Beyond academia, Crawford advised NASA as a member of the Earth Science Advisory Committee and the advisory board for the NASA Socioeconomic Data and Applications Center.

She was a Jefferson Science Fellow at the U.S. State Department, where she focused on promoting geospatial technologies in developing countries.

In 2001 she realized her goal of working on a satellite mission. She was a member of NASA’s Earth Observing–1 science validation team, which conducted the first successful U.S. civilian hyperspectral mission in space. Although it was designed for a life of 18 months, the mission operated successfully for 16 years. Her research focused on developing new methods to analyze hyperspectral imagery to determine the response of vegetation to natural and man-made hazards.

The legacy of Mildred Dresselhaus

Crawford received the Dresselhaus Medal on 5 May during the IEEE Vision, Innovation, and Challenges Summit and Honors Ceremony, held at the Hilton Atlanta.

Mildred Dresselhaus worked at MIT, which she joined in 1960 as a researcher in its Lincoln Laboratory Solid State Division, in Lexington, Mass. She became a professor of electrical engineering in 1967 and joined the physics department in 1983.

In 2015 Dresselhaus became the first female recipient of the IEEE Medal of Honor. She died in 2017.

Crawford never met Dresselhaus, but she did receive congratulatory messages from several people who knew her.

“The most amazing thing to me has been the emails I received from so many people who knew her but didn’t know me,” Crawford says. “They were former students, colleagues, and friends. They reinforced the perception that Dresselhaus was a truly amazing person as well as a trailblazer.”

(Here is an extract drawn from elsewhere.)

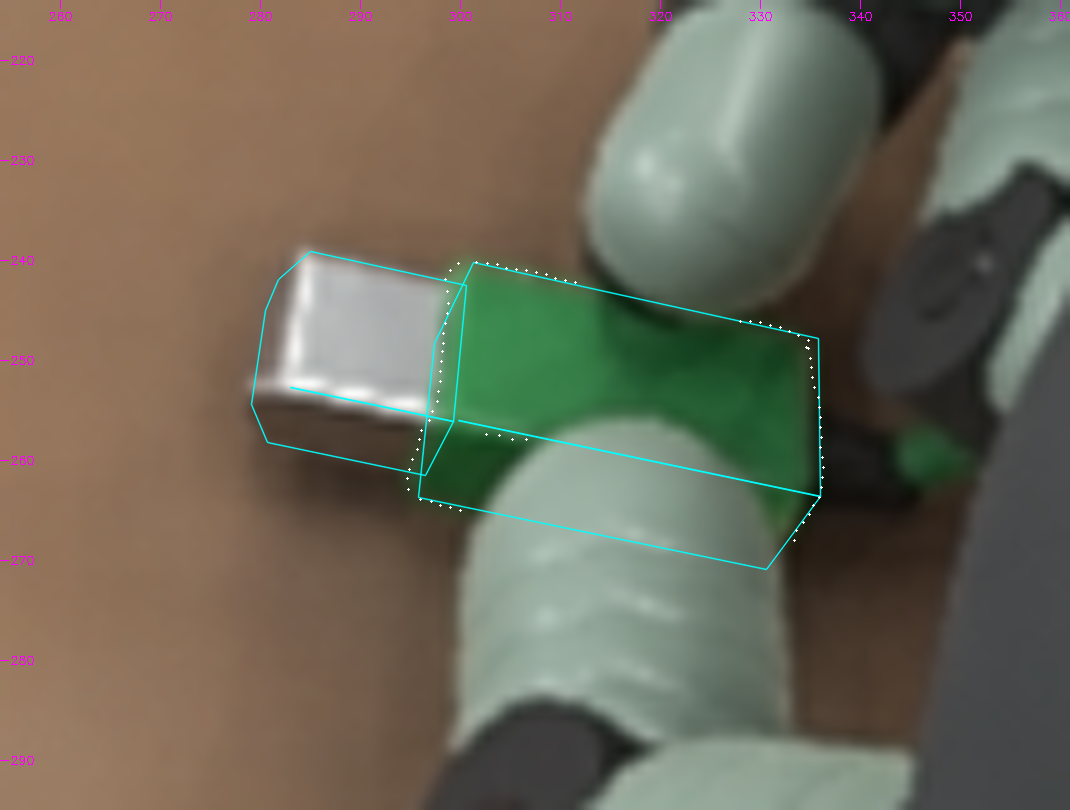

One was an MIT electrical engineering student to whom she had given one of her old spectrometers to start his research. Another, who at the time was a junior faculty member at the University of North Carolina in Charlotte, recalled the thoughtful, critical input and encouragement Dresselhaus provided about her research during a visit to the faculty member’s lab.

“One of my colleagues at Purdue, who is a well-known researcher in nanotechnology, was emphatic in his appraisal,” she says. “He asked, ‘Do you realize she was the Queen of Carbon?’ It just made me feel so humble and appreciative.”

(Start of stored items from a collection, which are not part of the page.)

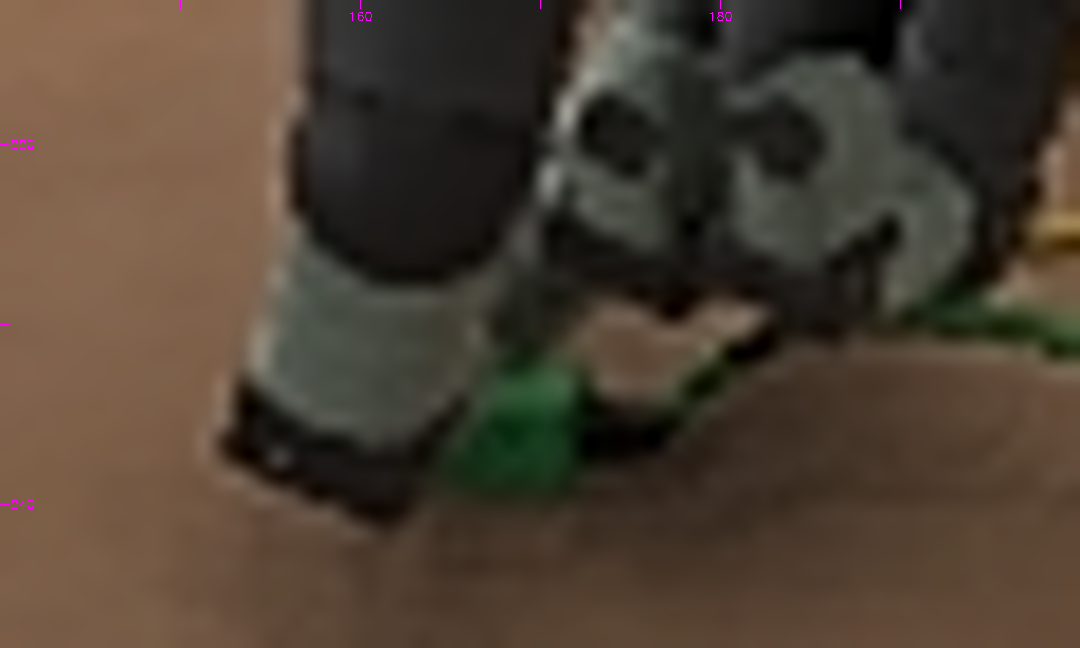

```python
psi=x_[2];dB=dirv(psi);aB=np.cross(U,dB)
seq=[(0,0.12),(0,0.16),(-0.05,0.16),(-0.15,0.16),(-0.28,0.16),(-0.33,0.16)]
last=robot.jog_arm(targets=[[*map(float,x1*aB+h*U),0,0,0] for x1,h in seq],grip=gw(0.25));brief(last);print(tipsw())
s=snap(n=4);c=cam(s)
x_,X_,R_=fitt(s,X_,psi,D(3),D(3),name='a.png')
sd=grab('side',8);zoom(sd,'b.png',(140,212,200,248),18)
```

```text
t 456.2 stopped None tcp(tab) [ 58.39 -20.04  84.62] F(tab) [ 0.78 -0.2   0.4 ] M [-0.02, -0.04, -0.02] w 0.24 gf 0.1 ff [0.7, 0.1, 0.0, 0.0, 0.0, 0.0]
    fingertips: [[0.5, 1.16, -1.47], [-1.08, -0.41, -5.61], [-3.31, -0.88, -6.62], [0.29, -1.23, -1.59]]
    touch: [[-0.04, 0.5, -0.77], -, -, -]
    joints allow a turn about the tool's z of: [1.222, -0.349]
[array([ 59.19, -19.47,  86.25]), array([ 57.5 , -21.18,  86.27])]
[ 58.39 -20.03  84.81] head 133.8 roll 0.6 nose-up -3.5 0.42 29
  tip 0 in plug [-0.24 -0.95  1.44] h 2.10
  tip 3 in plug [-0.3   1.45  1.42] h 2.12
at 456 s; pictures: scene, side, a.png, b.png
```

You can watch Crawford accept her award on IEEE.tv.

She was also an Innovators Showcase panelist during the summit.

Crawford stresses that her research is interdisciplinary: “My contribution is really in developing algorithms to analyze data, but the purpose is always to address a problem.

“To contribute to the solution, it is necessary to invest in learning about the problem and to work collaboratively with others who are experts in that field.

“Anything that I have accomplished during my career is really the result of a team. I accepted the award on behalf of all of us.”

IEEE: Staying connected to a community

Crawford joined IEEE when she began her academic career and had to publish her research. More than 50 of her papers are in the IEEE Xplore Digital Library.

“Publishing, for many people, is the entry into IEEE,” she says. “Then there is growth in terms of understanding the importance of going to conferences and not only hearing presentations of research but also engaging with people. You start paying attention to what’s going on in a professional society, and you start volunteering. Then you are part of a community.”

Crawford served as 2013 president of the IEEE Geoscience and Remote Sensing Society and was an associate editor of the IEEE Transactions on Geoscience and Remote Sensing. She also has served on several of the society’s administrative committees. Her work was recognized with the GRSS 2020 Outstanding Service Award and its 2021David Landgrebe Award.

Volunteering, she says, is “a two-way street because you contribute to the society but you also benefit in terms of your engagement with individuals and developing leadership skills.”

Being involved provides opportunities, she adds: “People who are quite accomplished in their field attend the meetings, and they’re engaged with the society. You would never, as a junior person, typically have opportunities to meet these people.”